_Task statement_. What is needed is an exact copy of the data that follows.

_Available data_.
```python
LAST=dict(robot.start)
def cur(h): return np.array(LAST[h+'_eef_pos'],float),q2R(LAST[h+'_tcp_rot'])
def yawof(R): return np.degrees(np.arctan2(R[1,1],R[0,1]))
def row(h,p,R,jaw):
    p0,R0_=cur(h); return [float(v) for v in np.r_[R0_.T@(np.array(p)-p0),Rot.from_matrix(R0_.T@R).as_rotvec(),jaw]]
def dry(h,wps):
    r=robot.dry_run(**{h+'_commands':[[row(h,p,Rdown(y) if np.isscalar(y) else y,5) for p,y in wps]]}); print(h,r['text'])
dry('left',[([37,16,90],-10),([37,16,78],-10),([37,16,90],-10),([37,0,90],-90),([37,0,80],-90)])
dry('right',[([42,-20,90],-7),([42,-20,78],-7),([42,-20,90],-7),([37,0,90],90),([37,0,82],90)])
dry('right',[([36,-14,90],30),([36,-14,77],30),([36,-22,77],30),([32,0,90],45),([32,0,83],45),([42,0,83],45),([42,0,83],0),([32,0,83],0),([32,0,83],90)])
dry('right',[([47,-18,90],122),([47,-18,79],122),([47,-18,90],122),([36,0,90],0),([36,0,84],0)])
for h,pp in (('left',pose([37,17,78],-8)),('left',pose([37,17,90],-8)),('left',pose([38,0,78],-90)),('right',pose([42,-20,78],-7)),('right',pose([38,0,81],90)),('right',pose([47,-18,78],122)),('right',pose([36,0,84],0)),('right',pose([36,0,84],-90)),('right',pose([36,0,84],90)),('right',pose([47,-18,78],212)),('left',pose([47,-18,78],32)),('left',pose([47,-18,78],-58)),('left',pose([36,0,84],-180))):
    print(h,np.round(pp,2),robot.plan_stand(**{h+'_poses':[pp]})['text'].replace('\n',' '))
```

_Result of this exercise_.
```python
LAST=dict(robot.start)
def cur(h): return np.array(LAST[h+'_eef_pos'],float),q2R(LAST[h+'_tcp_rot'])
def yawof(R): return np.degrees(np.arctan2(R[1,1],R[0,1]))
def row(h,p,R,jaw):
    p0,R0_=cur(h); return [float(v) for v in np.r_[R0_.T@(np.array(p)-p0),Rot.from_matrix(R0_.T@R).as_rotvec(),jaw]]
def dry(h,wps):
    r=robot.dry_run(**{h+'_commands':[[row(h,p,Rdown(y) if np.isscalar(y) else y,5) for p,y in wps]]}); print(h,r['text'])
dry('left',[([37,16,90],-10),([37,16,78],-10),([37,16,90],-10),([37,0,90],-90),([37,0,80],-90)])
dry('right',[([42,-20,90],-7),([42,-20,78],-7),([42,-20,90],-7),([37,0,90],90),([37,0,82],90)])
dry('right',[([36,-14,90],30),([36,-14,77],30),([36,-22,77],30),([32,0,90],45),([32,0,83],45),([42,0,83],45),([42,0,83],0),([32,0,83],0),([32,0,83],90)])
dry('right',[([47,-18,90],122),([47,-18,79],122),([47,-18,90],122),([36,0,90],0),([36,0,84],0)])
for h,pp in (('left',pose([37,17,78],-8)),('left',pose([37,17,90],-8)),('left',pose([38,0,78],-90)),('right',pose([42,-20,78],-7)),('right',pose([38,0,81],90)),('right',pose([47,-18,78],122)),('right',pose([36,0,84],0)),('right',pose([36,0,84],-90)),('right',pose([36,0,84],90)),('right',pose([47,-18,78],212)),('left',pose([47,-18,78],32)),('left',pose([47,-18,78],-58)),('left',pose([36,0,84],-180))):
    print(h,np.round(pp,2),robot.plan_stand(**{h+'_poses':[pp]})['text'].replace('\n',' '))
```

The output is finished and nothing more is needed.